On February 5, 2016, the couple submitted a worker’s compensation application to their insurance provider, Federated Insurance. Four months later, Federated Insurance audited Merit Drywall to review their workers’ compensation policy. Joyce Mehr provided Federated with records that falsely claimed that their business had 11 employees, while dozens of workers were independent subcontractors, the complaint continues.

The Commerce Fraud Bureau started investigating Merit Drywall and used two confidential informants. The first informant noted that he did not need to provide identification or personal information prior to starting work with Merit Drywall and was always paid in cash. The second informant reported that Joyce Mehr set him up with a company email address and created a business for him by registering a company name with the Minnesota Secretary of State, the complaint says.

According to the Secretary of State, the Commerce Fraud Bureau found three companies that Joyce Mehr had paid for online in her name, including the second informant’s. On August 1, 2017, the Commerce Fraud Bureau executed a search warrant at Merit Drywall’s headquarters. Agents were unable to find contracts between Merit Drywall and many of the purported independent contractors. What was found were invoices from employees who Merit Drywall classified as independent contractors, the complaint continues.

Analysis of Merit Drywall’s payroll showed that subcontractors were not independent contractors as many of those were actually full-time employees paid hourly or on a piece-work basis.
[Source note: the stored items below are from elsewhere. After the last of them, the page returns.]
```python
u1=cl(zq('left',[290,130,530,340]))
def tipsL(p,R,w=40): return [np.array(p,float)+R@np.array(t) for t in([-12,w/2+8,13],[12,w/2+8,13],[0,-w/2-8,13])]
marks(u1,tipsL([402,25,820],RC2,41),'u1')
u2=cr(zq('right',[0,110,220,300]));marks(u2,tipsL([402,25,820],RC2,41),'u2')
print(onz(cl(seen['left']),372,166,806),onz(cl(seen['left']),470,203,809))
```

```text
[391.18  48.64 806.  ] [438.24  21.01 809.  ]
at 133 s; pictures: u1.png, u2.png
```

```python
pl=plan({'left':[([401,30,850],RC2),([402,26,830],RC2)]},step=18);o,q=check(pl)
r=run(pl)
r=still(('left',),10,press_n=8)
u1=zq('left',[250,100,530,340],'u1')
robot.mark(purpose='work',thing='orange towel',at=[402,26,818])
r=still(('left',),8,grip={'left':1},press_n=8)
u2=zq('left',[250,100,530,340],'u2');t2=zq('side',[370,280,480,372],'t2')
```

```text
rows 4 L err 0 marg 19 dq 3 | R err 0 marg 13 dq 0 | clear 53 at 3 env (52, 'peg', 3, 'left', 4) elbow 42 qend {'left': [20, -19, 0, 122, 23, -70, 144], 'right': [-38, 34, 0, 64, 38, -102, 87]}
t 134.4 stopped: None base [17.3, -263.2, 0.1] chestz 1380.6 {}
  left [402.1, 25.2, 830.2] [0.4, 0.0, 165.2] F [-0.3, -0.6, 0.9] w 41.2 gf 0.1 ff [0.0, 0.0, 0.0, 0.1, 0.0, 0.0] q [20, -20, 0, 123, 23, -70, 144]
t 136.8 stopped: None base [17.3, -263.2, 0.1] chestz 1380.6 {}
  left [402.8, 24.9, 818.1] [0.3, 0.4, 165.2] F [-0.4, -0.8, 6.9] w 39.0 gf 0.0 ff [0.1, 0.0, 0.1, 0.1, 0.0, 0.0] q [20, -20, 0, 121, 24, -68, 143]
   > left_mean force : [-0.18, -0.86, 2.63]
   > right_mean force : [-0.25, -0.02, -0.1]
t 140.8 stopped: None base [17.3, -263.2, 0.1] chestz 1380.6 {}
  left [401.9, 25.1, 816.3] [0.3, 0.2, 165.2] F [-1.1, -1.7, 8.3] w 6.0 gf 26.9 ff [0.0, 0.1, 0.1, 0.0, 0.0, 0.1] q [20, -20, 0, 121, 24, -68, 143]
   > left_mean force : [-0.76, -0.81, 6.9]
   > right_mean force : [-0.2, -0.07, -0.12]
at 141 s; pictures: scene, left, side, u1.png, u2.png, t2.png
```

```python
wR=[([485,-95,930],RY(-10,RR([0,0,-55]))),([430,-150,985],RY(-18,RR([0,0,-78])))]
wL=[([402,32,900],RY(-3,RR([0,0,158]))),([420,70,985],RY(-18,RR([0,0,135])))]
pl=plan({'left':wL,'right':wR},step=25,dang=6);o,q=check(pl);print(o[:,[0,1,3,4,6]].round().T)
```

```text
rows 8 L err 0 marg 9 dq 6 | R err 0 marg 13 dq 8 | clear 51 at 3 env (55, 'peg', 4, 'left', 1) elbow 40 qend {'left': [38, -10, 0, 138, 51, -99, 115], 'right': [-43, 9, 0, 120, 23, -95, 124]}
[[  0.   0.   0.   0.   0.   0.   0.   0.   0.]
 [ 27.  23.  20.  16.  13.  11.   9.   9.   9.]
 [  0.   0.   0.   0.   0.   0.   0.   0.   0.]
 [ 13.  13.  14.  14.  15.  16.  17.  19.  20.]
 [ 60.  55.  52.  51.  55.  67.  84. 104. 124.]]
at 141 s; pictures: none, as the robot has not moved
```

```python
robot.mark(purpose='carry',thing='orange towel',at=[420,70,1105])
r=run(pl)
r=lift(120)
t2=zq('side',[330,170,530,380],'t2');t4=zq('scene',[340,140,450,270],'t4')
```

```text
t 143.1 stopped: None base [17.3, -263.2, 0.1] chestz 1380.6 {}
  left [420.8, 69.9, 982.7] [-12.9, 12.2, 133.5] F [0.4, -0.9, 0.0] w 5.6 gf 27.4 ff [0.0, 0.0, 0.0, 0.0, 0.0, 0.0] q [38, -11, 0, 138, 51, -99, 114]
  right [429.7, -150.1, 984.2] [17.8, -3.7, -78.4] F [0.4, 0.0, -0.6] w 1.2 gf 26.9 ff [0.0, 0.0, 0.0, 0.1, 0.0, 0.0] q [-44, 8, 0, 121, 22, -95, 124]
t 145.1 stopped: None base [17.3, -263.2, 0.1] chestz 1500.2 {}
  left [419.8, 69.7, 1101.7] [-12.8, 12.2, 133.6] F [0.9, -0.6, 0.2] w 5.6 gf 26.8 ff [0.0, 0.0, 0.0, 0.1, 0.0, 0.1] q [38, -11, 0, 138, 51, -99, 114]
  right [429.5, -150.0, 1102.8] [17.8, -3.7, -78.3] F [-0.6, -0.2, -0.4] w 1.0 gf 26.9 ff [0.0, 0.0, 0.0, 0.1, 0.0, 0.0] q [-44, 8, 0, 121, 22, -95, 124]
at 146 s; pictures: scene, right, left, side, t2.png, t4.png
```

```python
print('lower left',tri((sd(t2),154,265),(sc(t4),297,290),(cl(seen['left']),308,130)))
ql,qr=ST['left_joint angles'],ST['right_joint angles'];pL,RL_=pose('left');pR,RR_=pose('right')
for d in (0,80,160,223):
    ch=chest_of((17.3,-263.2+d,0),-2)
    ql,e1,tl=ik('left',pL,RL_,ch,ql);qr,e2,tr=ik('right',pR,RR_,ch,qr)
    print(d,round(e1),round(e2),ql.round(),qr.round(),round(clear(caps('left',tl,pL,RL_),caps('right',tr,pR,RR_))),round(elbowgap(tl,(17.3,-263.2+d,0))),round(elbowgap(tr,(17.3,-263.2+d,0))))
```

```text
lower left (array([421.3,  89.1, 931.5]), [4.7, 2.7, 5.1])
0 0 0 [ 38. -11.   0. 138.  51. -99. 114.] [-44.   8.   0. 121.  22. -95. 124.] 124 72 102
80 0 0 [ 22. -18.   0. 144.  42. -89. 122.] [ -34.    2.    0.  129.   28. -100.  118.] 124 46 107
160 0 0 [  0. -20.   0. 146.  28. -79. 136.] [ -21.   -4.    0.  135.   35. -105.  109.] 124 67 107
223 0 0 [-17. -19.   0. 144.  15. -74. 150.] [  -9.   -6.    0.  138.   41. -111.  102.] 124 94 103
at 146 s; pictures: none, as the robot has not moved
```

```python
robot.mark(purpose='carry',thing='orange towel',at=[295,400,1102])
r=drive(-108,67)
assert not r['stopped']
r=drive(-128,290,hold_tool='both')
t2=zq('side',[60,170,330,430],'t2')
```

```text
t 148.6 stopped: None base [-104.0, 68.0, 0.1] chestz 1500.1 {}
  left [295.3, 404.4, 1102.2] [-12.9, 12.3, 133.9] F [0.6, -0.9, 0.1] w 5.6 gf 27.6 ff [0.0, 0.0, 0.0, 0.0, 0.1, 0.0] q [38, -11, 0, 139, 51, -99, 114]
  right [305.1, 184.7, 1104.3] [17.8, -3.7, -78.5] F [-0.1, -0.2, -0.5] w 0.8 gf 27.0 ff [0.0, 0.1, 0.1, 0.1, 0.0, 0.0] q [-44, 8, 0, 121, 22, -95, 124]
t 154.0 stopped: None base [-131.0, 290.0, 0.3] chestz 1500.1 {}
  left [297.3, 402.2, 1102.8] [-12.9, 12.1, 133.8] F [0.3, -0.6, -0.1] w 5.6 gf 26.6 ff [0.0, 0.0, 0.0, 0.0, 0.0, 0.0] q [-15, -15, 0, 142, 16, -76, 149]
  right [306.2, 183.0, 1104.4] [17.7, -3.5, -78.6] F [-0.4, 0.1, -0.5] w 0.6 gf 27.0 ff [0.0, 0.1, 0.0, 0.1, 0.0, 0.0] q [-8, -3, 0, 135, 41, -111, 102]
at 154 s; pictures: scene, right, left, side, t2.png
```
A regional underwriter for Federated Insurance determined that Merit Drywall’s premium should be $310,000 more.

“The case against the former owners of Merit Drywall shows the strength of the construction community when we stand together and demand action when workers complain of wage theft and worker misclassification,” said Dan McConnell, Business Manager of the Minneapolis Building and Construction Trades Council. “Our members have lost their patience with those developers and general contractors who have profited from schemes like the one alleged here. Together, the Building Trades Unions will do everything we can to continue to assist in ensuring that those who are complicit in the exploitation of workers are held accountable.”